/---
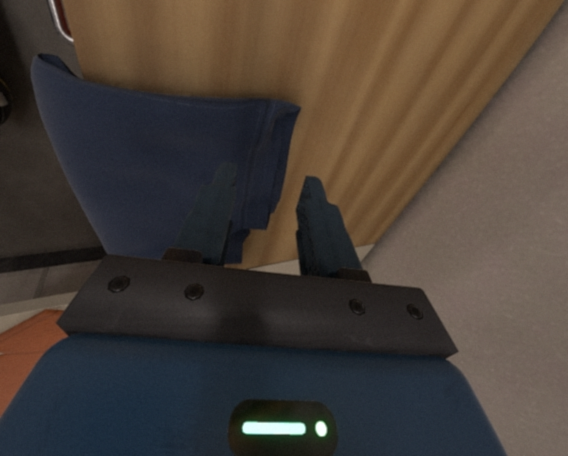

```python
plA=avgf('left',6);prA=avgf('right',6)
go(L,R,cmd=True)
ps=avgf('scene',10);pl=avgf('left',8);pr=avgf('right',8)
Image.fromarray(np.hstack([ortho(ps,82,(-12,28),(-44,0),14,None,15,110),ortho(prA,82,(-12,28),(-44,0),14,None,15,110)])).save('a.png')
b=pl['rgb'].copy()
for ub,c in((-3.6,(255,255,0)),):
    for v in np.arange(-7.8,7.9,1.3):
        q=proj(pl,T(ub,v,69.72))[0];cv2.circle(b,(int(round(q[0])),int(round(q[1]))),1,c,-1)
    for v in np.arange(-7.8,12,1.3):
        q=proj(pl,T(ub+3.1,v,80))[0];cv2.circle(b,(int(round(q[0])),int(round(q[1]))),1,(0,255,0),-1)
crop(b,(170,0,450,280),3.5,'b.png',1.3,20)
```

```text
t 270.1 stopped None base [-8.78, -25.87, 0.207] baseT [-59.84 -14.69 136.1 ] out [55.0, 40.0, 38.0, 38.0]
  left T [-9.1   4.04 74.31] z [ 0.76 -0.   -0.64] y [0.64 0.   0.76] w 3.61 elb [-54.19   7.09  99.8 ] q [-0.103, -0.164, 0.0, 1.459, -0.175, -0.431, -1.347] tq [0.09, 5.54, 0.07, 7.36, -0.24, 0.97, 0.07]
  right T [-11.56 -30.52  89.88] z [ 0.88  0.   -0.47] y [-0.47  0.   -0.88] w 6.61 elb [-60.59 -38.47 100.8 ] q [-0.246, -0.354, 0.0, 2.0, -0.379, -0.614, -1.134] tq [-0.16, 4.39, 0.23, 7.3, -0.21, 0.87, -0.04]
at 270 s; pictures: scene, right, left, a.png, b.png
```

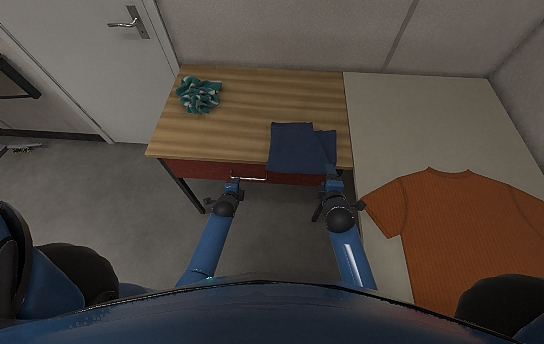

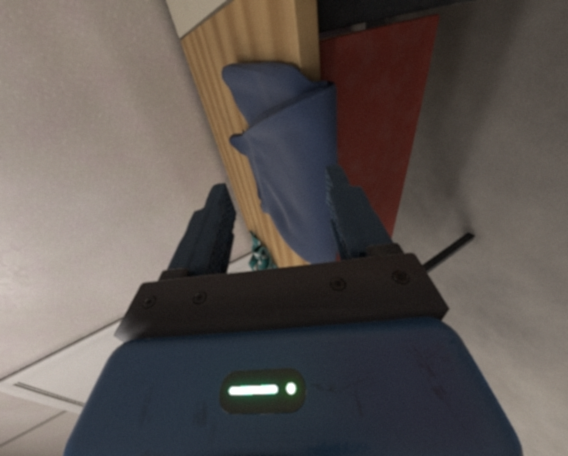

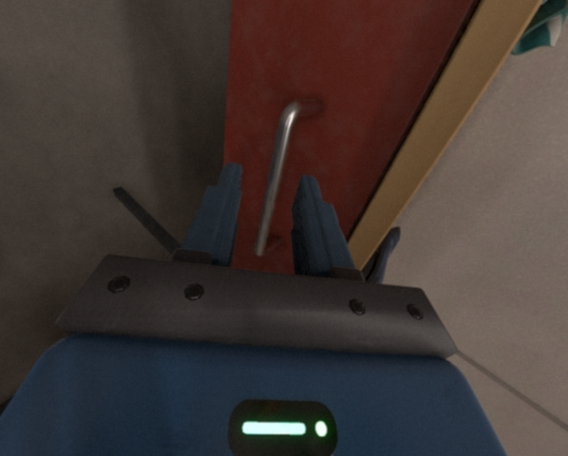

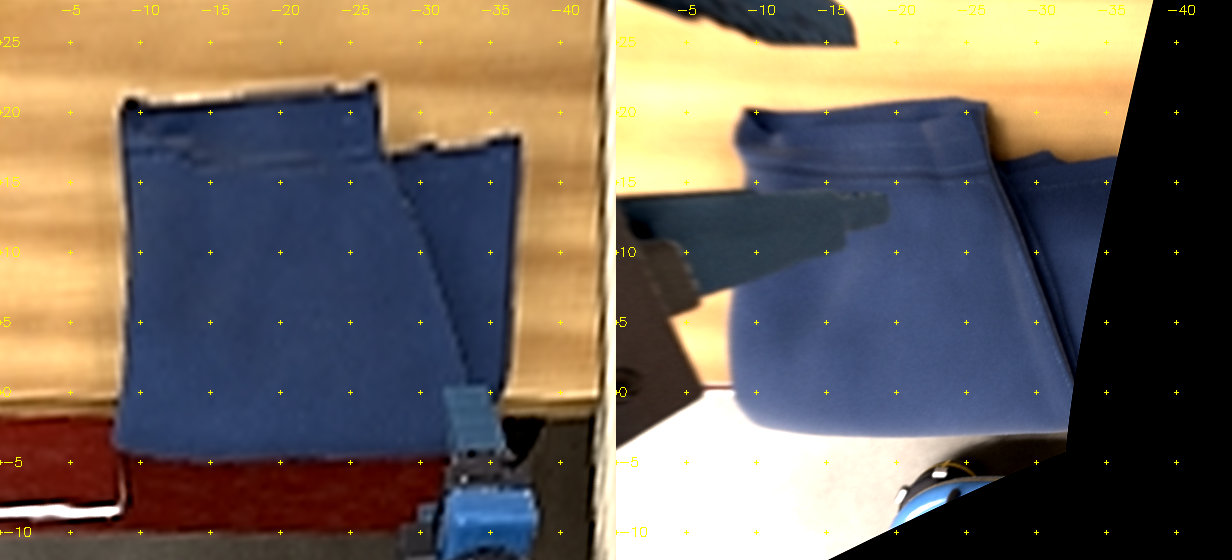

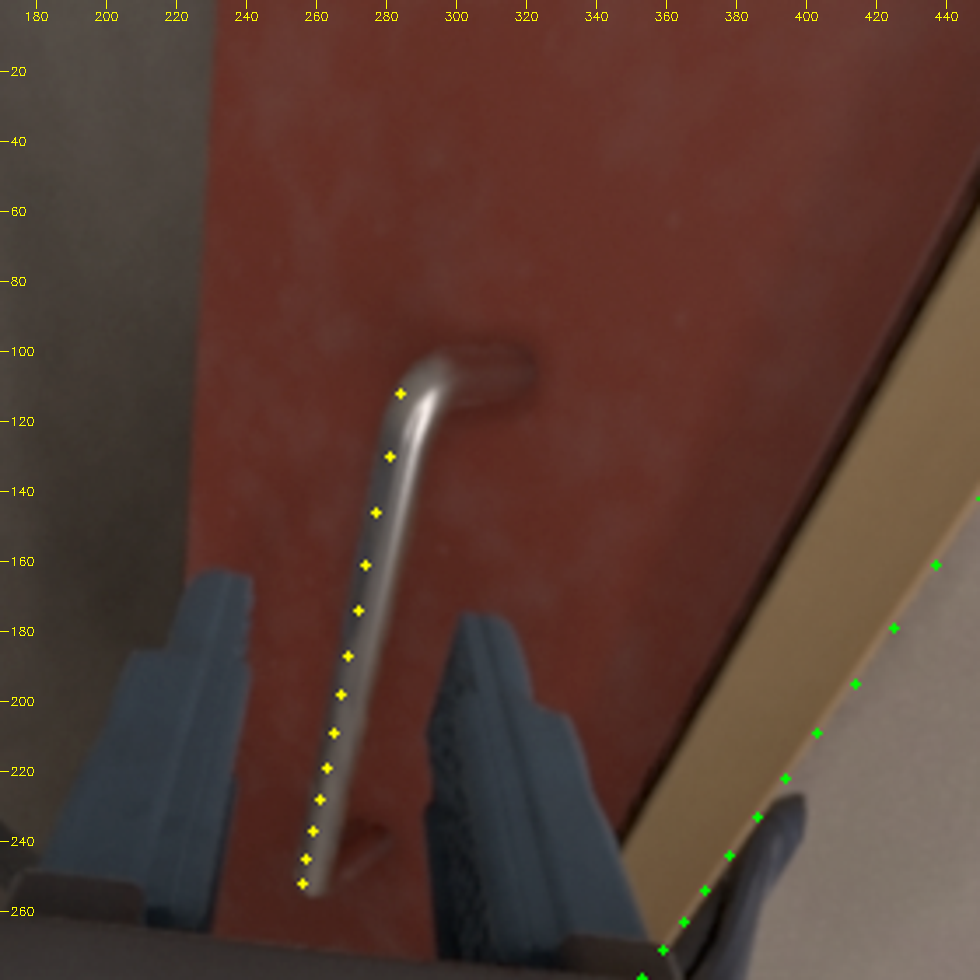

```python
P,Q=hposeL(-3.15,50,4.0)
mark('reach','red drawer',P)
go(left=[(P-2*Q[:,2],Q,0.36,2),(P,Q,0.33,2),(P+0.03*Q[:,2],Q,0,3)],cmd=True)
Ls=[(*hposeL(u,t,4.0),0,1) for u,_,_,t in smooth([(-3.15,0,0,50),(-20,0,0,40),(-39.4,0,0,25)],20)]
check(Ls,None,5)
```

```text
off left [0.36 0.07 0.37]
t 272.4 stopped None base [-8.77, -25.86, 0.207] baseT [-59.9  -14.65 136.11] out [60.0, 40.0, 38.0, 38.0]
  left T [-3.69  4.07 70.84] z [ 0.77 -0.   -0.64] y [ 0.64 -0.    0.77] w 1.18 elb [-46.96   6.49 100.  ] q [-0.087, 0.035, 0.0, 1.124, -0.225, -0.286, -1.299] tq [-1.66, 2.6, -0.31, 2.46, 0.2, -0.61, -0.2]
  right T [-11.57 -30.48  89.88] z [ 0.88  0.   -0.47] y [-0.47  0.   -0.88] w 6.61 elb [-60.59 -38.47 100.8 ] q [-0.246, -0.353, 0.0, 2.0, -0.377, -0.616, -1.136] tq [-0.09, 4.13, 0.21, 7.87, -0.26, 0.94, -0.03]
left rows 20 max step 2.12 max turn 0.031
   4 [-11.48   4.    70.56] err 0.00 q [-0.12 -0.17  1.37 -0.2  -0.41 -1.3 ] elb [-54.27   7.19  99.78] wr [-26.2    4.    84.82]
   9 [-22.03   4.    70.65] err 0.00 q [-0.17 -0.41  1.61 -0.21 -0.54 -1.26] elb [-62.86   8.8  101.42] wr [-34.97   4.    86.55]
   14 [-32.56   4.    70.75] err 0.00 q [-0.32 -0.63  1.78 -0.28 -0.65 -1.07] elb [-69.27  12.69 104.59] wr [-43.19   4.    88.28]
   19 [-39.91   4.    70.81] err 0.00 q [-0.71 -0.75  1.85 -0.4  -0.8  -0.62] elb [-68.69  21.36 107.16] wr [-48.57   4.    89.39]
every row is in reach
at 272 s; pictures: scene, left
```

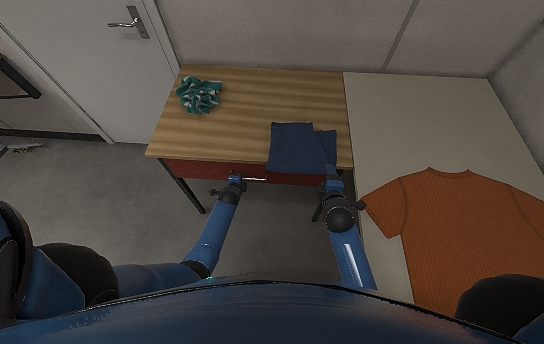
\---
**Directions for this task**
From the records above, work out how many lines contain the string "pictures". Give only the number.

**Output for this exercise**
2